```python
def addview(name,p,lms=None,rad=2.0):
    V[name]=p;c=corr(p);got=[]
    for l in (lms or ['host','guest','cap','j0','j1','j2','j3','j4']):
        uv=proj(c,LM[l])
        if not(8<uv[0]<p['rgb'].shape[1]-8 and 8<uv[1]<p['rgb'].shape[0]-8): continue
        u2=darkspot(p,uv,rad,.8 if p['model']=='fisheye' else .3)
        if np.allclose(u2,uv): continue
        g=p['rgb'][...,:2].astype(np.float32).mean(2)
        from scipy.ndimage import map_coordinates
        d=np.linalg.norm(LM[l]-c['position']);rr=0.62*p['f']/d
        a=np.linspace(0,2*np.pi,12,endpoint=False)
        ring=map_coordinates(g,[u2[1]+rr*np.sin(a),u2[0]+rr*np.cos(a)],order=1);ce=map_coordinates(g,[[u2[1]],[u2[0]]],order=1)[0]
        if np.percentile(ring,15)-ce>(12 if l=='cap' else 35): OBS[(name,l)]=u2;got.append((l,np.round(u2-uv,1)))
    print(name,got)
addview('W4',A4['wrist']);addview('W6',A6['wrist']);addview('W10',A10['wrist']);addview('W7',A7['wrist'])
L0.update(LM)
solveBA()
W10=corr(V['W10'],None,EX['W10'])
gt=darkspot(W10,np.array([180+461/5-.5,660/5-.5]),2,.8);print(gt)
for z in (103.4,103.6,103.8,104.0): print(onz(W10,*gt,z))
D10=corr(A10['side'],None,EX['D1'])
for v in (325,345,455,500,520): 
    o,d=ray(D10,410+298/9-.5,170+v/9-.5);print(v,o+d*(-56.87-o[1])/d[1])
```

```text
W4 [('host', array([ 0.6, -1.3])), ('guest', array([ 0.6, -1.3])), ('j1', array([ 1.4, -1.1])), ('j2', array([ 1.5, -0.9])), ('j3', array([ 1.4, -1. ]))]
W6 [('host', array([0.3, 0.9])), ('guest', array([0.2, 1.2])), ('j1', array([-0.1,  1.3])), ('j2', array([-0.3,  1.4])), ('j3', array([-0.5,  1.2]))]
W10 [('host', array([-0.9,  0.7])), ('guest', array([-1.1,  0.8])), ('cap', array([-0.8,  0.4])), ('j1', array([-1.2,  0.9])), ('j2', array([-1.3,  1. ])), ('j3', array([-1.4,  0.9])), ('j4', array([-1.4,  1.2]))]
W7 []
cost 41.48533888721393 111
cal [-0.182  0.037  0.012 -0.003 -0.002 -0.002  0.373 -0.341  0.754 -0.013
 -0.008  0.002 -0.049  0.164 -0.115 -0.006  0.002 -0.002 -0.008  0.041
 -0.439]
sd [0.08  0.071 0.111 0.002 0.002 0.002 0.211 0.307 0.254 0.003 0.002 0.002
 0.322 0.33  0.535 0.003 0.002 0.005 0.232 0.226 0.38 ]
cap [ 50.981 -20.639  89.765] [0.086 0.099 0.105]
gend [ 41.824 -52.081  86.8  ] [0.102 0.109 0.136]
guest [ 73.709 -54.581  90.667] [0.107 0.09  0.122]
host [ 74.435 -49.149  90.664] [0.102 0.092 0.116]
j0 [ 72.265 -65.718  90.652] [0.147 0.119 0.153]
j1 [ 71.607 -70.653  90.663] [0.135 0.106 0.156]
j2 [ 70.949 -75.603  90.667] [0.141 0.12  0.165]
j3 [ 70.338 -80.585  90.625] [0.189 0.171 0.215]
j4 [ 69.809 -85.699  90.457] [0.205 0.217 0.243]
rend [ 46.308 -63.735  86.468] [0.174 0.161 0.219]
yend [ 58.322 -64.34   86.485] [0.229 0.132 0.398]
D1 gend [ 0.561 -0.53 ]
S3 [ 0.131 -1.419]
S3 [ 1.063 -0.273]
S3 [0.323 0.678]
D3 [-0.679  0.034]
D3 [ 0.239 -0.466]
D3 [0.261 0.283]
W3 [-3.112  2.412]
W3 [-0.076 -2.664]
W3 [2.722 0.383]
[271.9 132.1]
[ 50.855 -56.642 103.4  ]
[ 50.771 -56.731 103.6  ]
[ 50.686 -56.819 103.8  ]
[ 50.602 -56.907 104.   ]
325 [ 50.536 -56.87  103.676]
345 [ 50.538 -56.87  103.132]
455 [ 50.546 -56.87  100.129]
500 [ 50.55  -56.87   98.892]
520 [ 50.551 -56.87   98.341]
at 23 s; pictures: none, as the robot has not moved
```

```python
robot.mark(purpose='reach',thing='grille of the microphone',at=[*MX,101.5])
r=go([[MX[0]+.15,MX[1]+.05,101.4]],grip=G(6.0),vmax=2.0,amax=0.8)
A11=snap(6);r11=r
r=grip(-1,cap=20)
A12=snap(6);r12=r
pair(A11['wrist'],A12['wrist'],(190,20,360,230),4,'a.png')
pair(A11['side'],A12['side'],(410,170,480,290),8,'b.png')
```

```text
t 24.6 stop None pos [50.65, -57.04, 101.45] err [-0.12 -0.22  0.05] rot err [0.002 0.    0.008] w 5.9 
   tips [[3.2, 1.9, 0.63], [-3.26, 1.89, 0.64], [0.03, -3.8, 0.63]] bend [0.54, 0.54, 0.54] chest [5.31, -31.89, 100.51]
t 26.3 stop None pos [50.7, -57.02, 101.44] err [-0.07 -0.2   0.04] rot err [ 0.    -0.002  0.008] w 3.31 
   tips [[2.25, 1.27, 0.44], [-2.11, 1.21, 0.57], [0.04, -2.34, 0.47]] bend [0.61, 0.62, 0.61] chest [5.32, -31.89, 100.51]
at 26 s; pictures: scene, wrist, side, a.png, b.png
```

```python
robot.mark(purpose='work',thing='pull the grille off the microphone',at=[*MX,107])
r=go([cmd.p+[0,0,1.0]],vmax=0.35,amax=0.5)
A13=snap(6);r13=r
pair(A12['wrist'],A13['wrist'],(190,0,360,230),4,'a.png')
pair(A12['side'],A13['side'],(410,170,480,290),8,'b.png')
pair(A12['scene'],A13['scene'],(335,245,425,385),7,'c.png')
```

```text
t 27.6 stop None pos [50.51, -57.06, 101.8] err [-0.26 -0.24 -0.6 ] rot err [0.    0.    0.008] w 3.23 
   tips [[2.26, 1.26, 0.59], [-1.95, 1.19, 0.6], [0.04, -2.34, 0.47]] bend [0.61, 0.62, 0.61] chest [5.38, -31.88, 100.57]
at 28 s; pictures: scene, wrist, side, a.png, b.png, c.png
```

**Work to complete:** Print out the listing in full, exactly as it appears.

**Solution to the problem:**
```python
def addview(name,p,lms=None,rad=2.0):
    V[name]=p;c=corr(p);got=[]
    for l in (lms or ['host','guest','cap','j0','j1','j2','j3','j4']):
        uv=proj(c,LM[l])
        if not(8<uv[0]<p['rgb'].shape[1]-8 and 8<uv[1]<p['rgb'].shape[0]-8): continue
        u2=darkspot(p,uv,rad,.8 if p['model']=='fisheye' else .3)
        if np.allclose(u2,uv): continue
        g=p['rgb'][...,:2].astype(np.float32).mean(2)
        from scipy.ndimage import map_coordinates
        d=np.linalg.norm(LM[l]-c['position']);rr=0.62*p['f']/d
        a=np.linspace(0,2*np.pi,12,endpoint=False)
        ring=map_coordinates(g,[u2[1]+rr*np.sin(a),u2[0]+rr*np.cos(a)],order=1);ce=map_coordinates(g,[[u2[1]],[u2[0]]],order=1)[0]
        if np.percentile(ring,15)-ce>(12 if l=='cap' else 35): OBS[(name,l)]=u2;got.append((l,np.round(u2-uv,1)))
    print(name,got)
addview('W4',A4['wrist']);addview('W6',A6['wrist']);addview('W10',A10['wrist']);addview('W7',A7['wrist'])
L0.update(LM)
solveBA()
W10=corr(V['W10'],None,EX['W10'])
gt=darkspot(W10,np.array([180+461/5-.5,660/5-.5]),2,.8);print(gt)
for z in (103.4,103.6,103.8,104.0): print(onz(W10,*gt,z))
D10=corr(A10['side'],None,EX['D1'])
for v in (325,345,455,500,520): 
    o,d=ray(D10,410+298/9-.5,170+v/9-.5);print(v,o+d*(-56.87-o[1])/d[1])
```

```text
W4 [('host', array([ 0.6, -1.3])), ('guest', array([ 0.6, -1.3])), ('j1', array([ 1.4, -1.1])), ('j2', array([ 1.5, -0.9])), ('j3', array([ 1.4, -1. ]))]
W6 [('host', array([0.3, 0.9])), ('guest', array([0.2, 1.2])), ('j1', array([-0.1,  1.3])), ('j2', array([-0.3,  1.4])), ('j3', array([-0.5,  1.2]))]
W10 [('host', array([-0.9,  0.7])), ('guest', array([-1.1,  0.8])), ('cap', array([-0.8,  0.4])), ('j1', array([-1.2,  0.9])), ('j2', array([-1.3,  1. ])), ('j3', array([-1.4,  0.9])), ('j4', array([-1.4,  1.2]))]
W7 []
cost 41.48533888721393 111
cal [-0.182  0.037  0.012 -0.003 -0.002 -0.002  0.373 -0.341  0.754 -0.013
 -0.008  0.002 -0.049  0.164 -0.115 -0.006  0.002 -0.002 -0.008  0.041
 -0.439]
sd [0.08  0.071 0.111 0.002 0.002 0.002 0.211 0.307 0.254 0.003 0.002 0.002
 0.322 0.33  0.535 0.003 0.002 0.005 0.232 0.226 0.38 ]
cap [ 50.981 -20.639  89.765] [0.086 0.099 0.105]
gend [ 41.824 -52.081  86.8  ] [0.102 0.109 0.136]
guest [ 73.709 -54.581  90.667] [0.107 0.09  0.122]
host [ 74.435 -49.149  90.664] [0.102 0.092 0.116]
j0 [ 72.265 -65.718  90.652] [0.147 0.119 0.153]
j1 [ 71.607 -70.653  90.663] [0.135 0.106 0.156]
j2 [ 70.949 -75.603  90.667] [0.141 0.12  0.165]
j3 [ 70.338 -80.585  90.625] [0.189 0.171 0.215]
j4 [ 69.809 -85.699  90.457] [0.205 0.217 0.243]
rend [ 46.308 -63.735  86.468] [0.174 0.161 0.219]
yend [ 58.322 -64.34   86.485] [0.229 0.132 0.398]
D1 gend [ 0.561 -0.53 ]
S3 [ 0.131 -1.419]
S3 [ 1.063 -0.273]
S3 [0.323 0.678]
D3 [-0.679  0.034]
D3 [ 0.239 -0.466]
D3 [0.261 0.283]
W3 [-3.112  2.412]
W3 [-0.076 -2.664]
W3 [2.722 0.383]
[271.9 132.1]
[ 50.855 -56.642 103.4  ]
[ 50.771 -56.731 103.6  ]
[ 50.686 -56.819 103.8  ]
[ 50.602 -56.907 104.   ]
325 [ 50.536 -56.87  103.676]
345 [ 50.538 -56.87  103.132]
455 [ 50.546 -56.87  100.129]
500 [ 50.55  -56.87   98.892]
520 [ 50.551 -56.87   98.341]
at 23 s; pictures: none, as the robot has not moved
```

```python
robot.mark(purpose='reach',thing='grille of the microphone',at=[*MX,101.5])
r=go([[MX[0]+.15,MX[1]+.05,101.4]],grip=G(6.0),vmax=2.0,amax=0.8)
A11=snap(6);r11=r
r=grip(-1,cap=20)
A12=snap(6);r12=r
pair(A11['wrist'],A12['wrist'],(190,20,360,230),4,'a.png')
pair(A11['side'],A12['side'],(410,170,480,290),8,'b.png')
```

```text
t 24.6 stop None pos [50.65, -57.04, 101.45] err [-0.12 -0.22  0.05] rot err [0.002 0.    0.008] w 5.9 
   tips [[3.2, 1.9, 0.63], [-3.26, 1.89, 0.64], [0.03, -3.8, 0.63]] bend [0.54, 0.54, 0.54] chest [5.31, -31.89, 100.51]
t 26.3 stop None pos [50.7, -57.02, 101.44] err [-0.07 -0.2   0.04] rot err [ 0.    -0.002  0.008] w 3.31 
   tips [[2.25, 1.27, 0.44], [-2.11, 1.21, 0.57], [0.04, -2.34, 0.47]] bend [0.61, 0.62, 0.61] chest [5.32, -31.89, 100.51]
at 26 s; pictures: scene, wrist, side, a.png, b.png
```

```python
robot.mark(purpose='work',thing='pull the grille off the microphone',at=[*MX,107])
r=go([cmd.p+[0,0,1.0]],vmax=0.35,amax=0.5)
A13=snap(6);r13=r
pair(A12['wrist'],A13['wrist'],(190,0,360,230),4,'a.png')
pair(A12['side'],A13['side'],(410,170,480,290),8,'b.png')
pair(A12['scene'],A13['scene'],(335,245,425,385),7,'c.png')
```

```text
t 27.6 stop None pos [50.51, -57.06, 101.8] err [-0.26 -0.24 -0.6 ] rot err [0.    0.    0.008] w 3.23 
   tips [[2.26, 1.26, 0.59], [-1.95, 1.19, 0.6], [0.04, -2.34, 0.47]] bend [0.61, 0.62, 0.61] chest [5.38, -31.88, 100.57]
at 28 s; pictures: scene, wrist, side, a.png, b.png, c.png
```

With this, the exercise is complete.